The new Renters Warehouse gives investors end-to-end services, from identifying the right property or portfolio to buying it and managing them as rentals to selling the properties if or when the time comes.

Rand says he realized that without the property management component, OwnAmerica was only providing a piece of the puzzle. Prior to the sale to Renters Warehouse, OwnAmerica could help an SFR buyer find a property manager through a referral, which was usually Renters Warehouse. He says most buyers didn’t take the company up on that offer, however.

Rand’s move to join forces with a property manager is somewhat divergent from the other two major platforms. Over the summer, Roofstock acquired property manager Streetlane, which specializes in institutional investors or portfolios worth more than $20 million, according to Roofstock founder Gary Beasley. However, Roofstock has continued its practice of referring smaller retail investors to a third-party property manager in the market where the house is, and Streetlane remains focused on larger investors.

“Think of us like the real estate investment cloud,” Beasley told Curbed over email. “All investors need is capital and an investment thesis, and we can execute it seamlessly through our Roofstock Platform Services group. Investors end up with a professionally constructed and managed portfolio built to their desired specifications, leveraging our team, technology, and infrastructure.”

Investimate, a product of HomeUnion, originally served as a platform to connect retail investors with SFR properties, but has since transformed into a platform for businesses like property management companies and real estate agents to connect with investors. If a property management company is servicing a house owned by someone who wants to sell, the company can list the property on Investimate and find a new buyer who wants to retain them as the property manager.

Investimate founder Don Ganguly believes this approach allows his platform to broaden the scope of who it can serve, instead of limiting it to investors who want full service from end-to-end. He says the number of SFR investors who self-serve on things like property management is as much as 99 percent of the market.

“There are many people that are buying on their own that don’t necessarily need the full service offering but would like to use the platform,” Ganguly said. “For the investment community we felt like there’s a much bigger audience if we allowed people to use the platform to actually do what they want and not just target the full service folks.”

While the SFR platforms launched to bring institutional tools to mom and pop investors, institutional players like Invitation Homes use them as well. Rand says that big SFR companies tap into his platform’s API to monitor the available inventory and make offers on homes that match their buying criteria. Ganguly says Investimate also serves institutional players.

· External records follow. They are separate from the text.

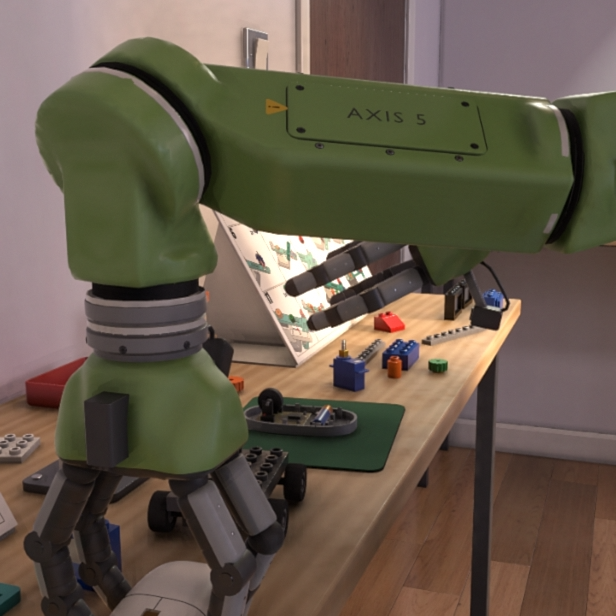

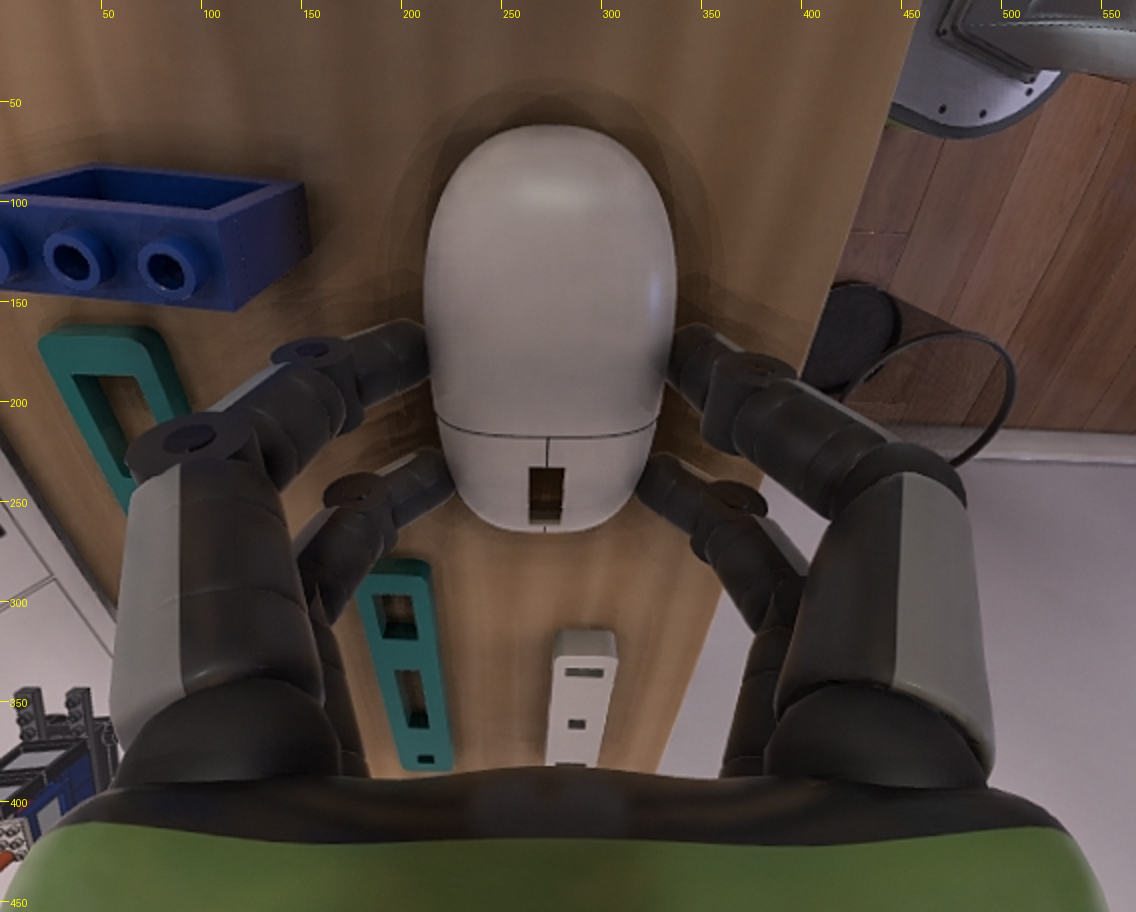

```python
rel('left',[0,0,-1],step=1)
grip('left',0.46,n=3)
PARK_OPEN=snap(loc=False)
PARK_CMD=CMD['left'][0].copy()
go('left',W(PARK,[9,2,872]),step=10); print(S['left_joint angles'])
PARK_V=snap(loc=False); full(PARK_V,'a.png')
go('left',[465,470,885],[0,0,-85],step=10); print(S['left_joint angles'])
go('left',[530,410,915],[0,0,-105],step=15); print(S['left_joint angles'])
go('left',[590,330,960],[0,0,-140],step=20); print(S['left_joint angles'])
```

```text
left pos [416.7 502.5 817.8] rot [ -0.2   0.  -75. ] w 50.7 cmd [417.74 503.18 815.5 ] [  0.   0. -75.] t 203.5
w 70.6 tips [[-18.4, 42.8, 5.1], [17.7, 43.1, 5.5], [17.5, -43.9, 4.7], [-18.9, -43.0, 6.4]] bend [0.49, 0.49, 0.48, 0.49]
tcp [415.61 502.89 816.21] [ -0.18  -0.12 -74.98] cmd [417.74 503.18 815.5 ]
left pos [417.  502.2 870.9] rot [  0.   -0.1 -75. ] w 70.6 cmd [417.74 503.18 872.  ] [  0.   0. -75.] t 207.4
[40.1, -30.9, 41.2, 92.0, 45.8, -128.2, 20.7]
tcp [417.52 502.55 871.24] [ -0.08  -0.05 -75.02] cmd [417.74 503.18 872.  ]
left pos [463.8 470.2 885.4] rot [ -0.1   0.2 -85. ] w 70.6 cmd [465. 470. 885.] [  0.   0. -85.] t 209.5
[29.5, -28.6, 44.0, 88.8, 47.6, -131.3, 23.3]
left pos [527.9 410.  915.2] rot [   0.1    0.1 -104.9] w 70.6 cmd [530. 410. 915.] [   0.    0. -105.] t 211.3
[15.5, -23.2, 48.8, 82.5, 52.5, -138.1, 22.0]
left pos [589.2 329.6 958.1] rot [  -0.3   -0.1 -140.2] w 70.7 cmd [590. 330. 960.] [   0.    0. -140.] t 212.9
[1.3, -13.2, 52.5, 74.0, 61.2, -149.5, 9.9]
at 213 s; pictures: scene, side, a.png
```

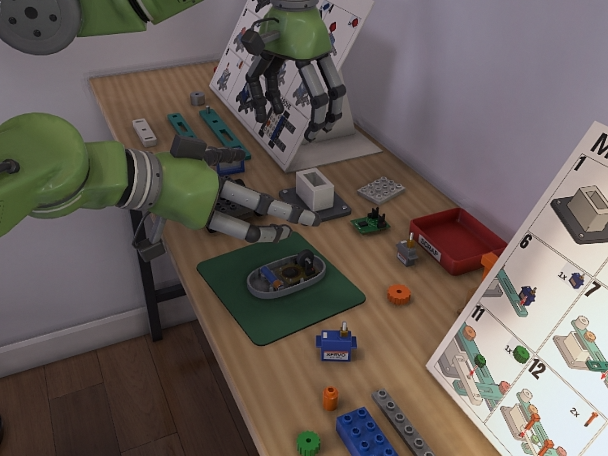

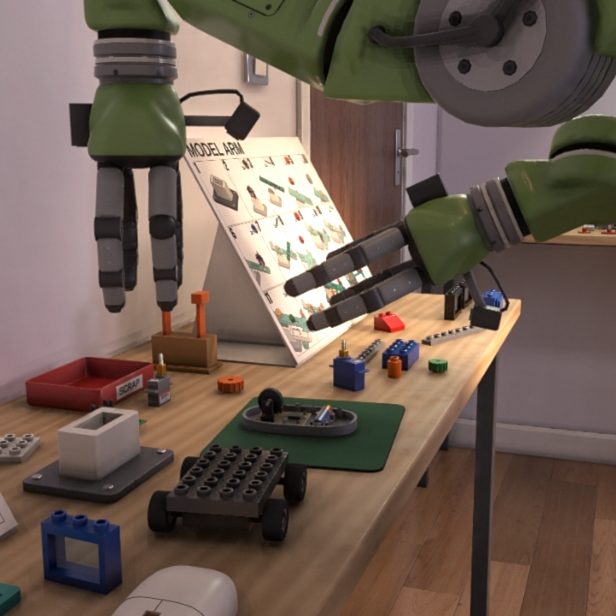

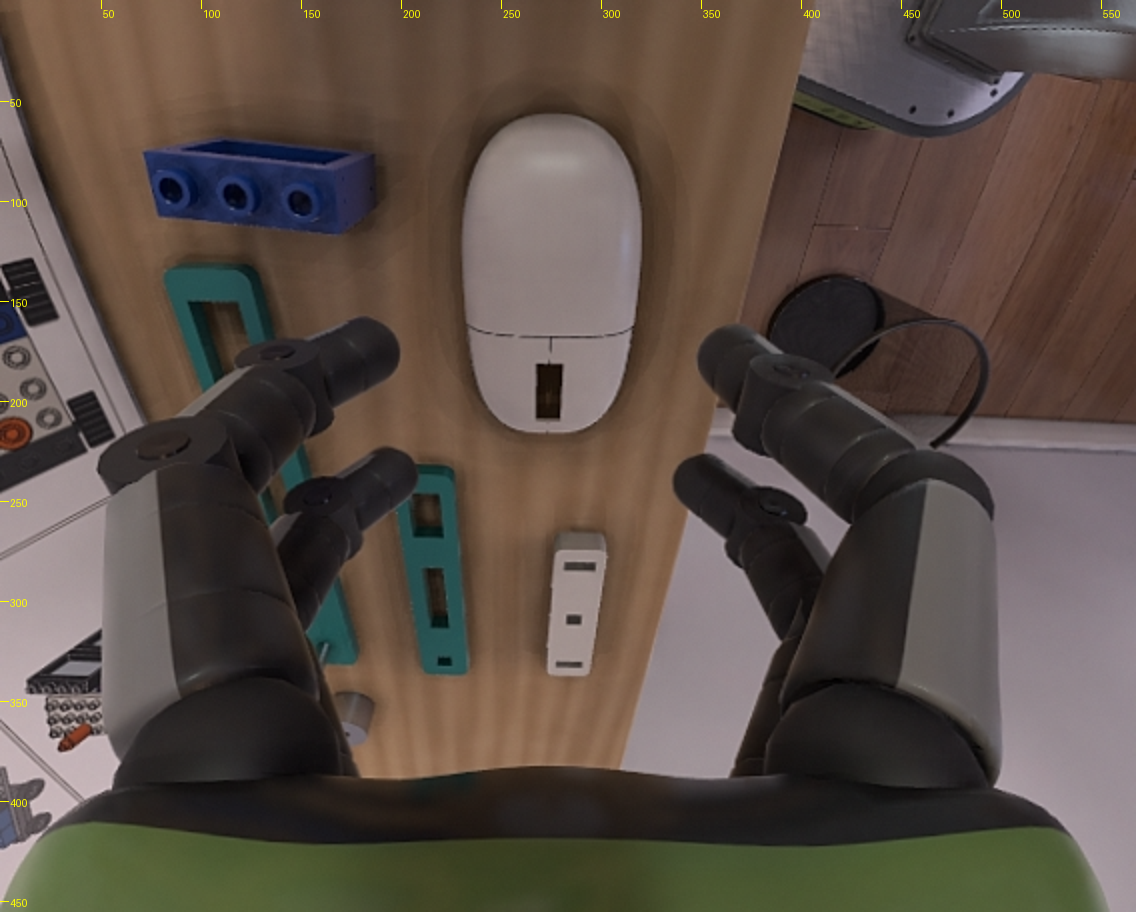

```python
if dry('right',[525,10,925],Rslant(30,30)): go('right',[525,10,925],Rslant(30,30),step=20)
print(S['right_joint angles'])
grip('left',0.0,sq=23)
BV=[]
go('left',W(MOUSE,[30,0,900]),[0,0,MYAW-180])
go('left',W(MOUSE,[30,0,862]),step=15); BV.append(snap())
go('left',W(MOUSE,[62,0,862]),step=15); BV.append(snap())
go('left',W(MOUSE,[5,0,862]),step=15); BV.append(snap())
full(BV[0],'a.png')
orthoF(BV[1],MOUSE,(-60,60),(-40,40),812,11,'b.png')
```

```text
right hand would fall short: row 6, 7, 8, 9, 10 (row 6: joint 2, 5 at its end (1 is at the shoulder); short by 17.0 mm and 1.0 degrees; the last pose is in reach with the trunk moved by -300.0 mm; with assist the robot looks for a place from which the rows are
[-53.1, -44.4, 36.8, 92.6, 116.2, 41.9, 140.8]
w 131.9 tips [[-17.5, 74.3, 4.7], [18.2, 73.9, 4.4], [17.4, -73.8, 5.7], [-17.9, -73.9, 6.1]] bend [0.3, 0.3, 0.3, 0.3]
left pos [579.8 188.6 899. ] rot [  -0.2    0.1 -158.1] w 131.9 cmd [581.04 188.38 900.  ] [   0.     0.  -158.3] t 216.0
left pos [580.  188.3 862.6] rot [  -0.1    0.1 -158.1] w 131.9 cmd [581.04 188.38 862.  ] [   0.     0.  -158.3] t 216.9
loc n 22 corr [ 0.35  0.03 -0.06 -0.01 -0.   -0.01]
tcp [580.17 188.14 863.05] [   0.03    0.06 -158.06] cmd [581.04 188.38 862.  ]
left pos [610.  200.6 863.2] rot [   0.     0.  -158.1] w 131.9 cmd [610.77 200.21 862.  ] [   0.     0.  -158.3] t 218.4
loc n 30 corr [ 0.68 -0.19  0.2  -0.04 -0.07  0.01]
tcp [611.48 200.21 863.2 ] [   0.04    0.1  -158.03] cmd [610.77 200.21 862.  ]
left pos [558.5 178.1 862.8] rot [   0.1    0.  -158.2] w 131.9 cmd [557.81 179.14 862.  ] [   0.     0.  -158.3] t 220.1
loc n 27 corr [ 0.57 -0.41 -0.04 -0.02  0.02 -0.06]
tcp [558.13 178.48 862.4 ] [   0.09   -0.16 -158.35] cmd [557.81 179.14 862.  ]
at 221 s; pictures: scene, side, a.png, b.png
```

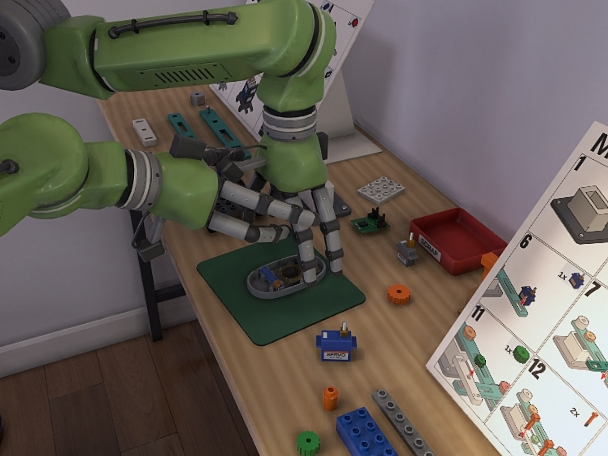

While the big players in SFR have made a lot of noise over the last five years, they still make up a relatively small portion of the market. Of the estimated 16 million SFR homes in the United States, roughly 250,000 of them are owned by big institutional companies like Invitation Homes. About half of all SFR landlords own only one rental property.

With the SFR properties having only recently become a full-blown sector of the real estate industry, the consolidation of SFR service providers is likely to continue.

“We do believe that scale matters, so I would not be surprised to see more consolidation in our sector, both on the ownership and property management side,” Beasley said.